Serbia: Donde la historia se fuma lentamente en un café

Serbia no busca agradarte. Te muestra sus cicatrices sin vergüenza, como quien ha sobrevivido demasiado como para preocuparse por la impresión que deja. Y eso, a mí, me cautivó.

Belgrado no es una ciudad bonita en el sentido turístico. Es una ciudad real. Un lugar donde los muros tienen memoria, y las plazas aún cargan ecos de discursos, balas y canciones. Todo en ella parece haber sido vivido intensamente… y luego reconstruido, aunque no del todo. Y justo en esa imperfección, en esa mezcla de concreto gris y flores espontáneas, encontré una belleza dura pero honesta.

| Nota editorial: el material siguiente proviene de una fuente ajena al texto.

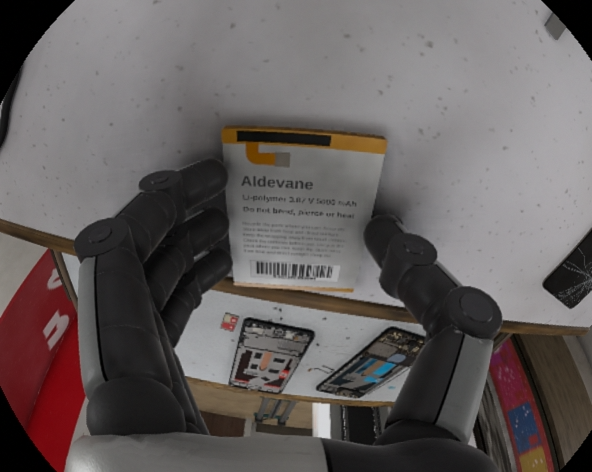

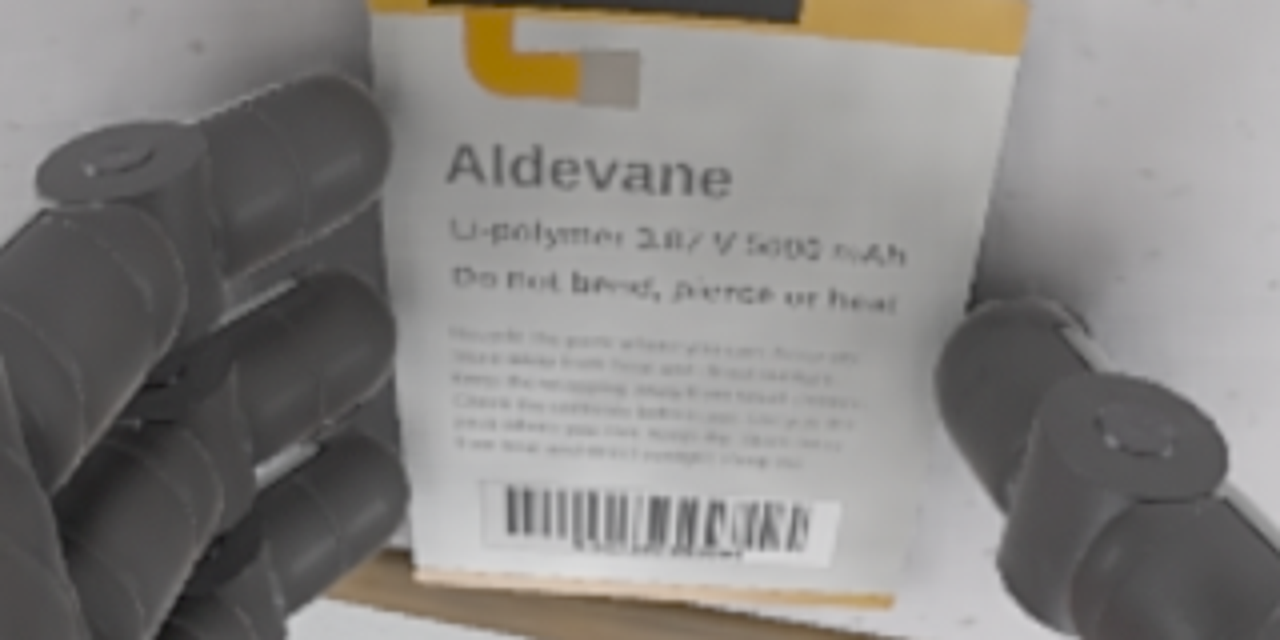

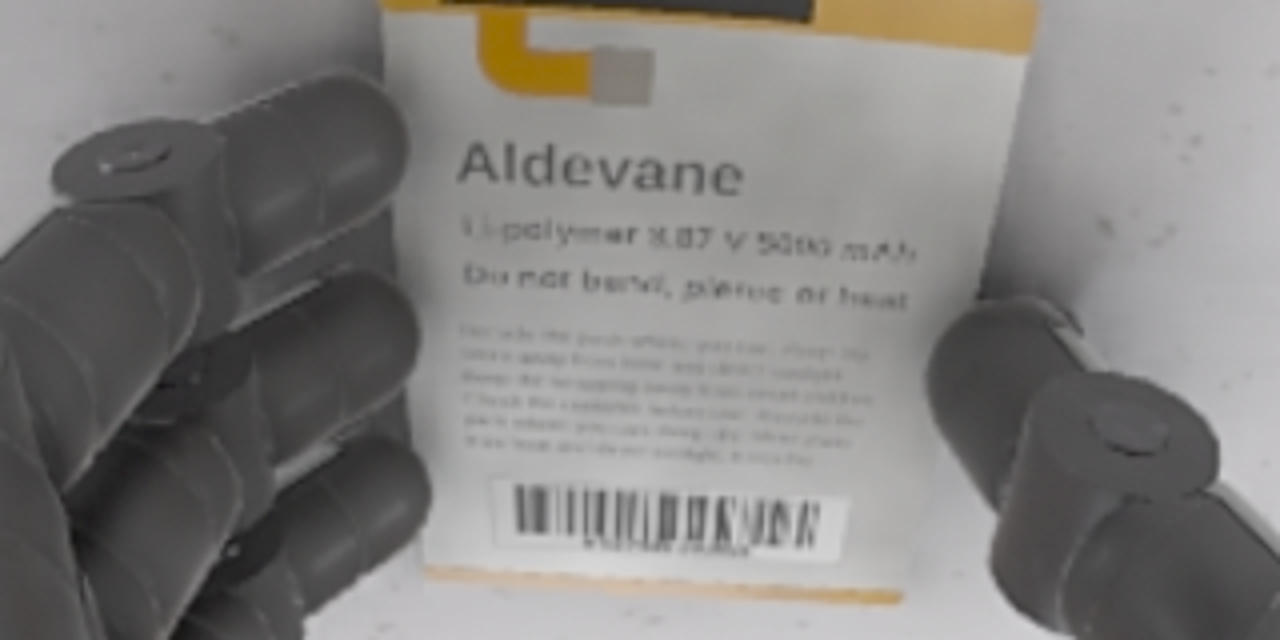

Caminé por la fortaleza de Kalemegdan, donde el Danubio y el Sava se cruzan como venas abiertas del continente. Me senté a mirar el río y sentí que Belgrado fluye como esos caudales: con fuerza, pero con una tristeza serena. Un local me dijo que aquí no se olvida, pero se sigue adelante. Me pareció una forma valiente de vivir.

El café —tan fuerte que parece argumento— fue mi compañero durante días. En él, los serbios conversan sin prisa, fuman, leen periódicos en papel, y miran a los extraños sin disimulo. En una de esas terrazas, entre edificios brutalistas y árboles que se niegan a morir, escribí una de mis mejores páginas sin abrir el cuaderno. A veces, uno escribe hacia dentro.

En la noche, Belgrado cambia. El río se llena de luces y bares flotantes. La ciudad, que durante el día parece cargar el peso de siglos, baila como si el mundo se fuera a acabar —y quizás por eso lo hace con tanta intensidad.

Serbia me mostró otra cara de Europa. Una que no presume, que no maquilla, pero que ofrece autenticidad. Allí aprendí que las ciudades no tienen que ser amables para ser inolvidables. Algunas solo necesitan ser verdad.

Y Belgrado es una verdad que arde lento, como un cigarro olvidado en un balcón.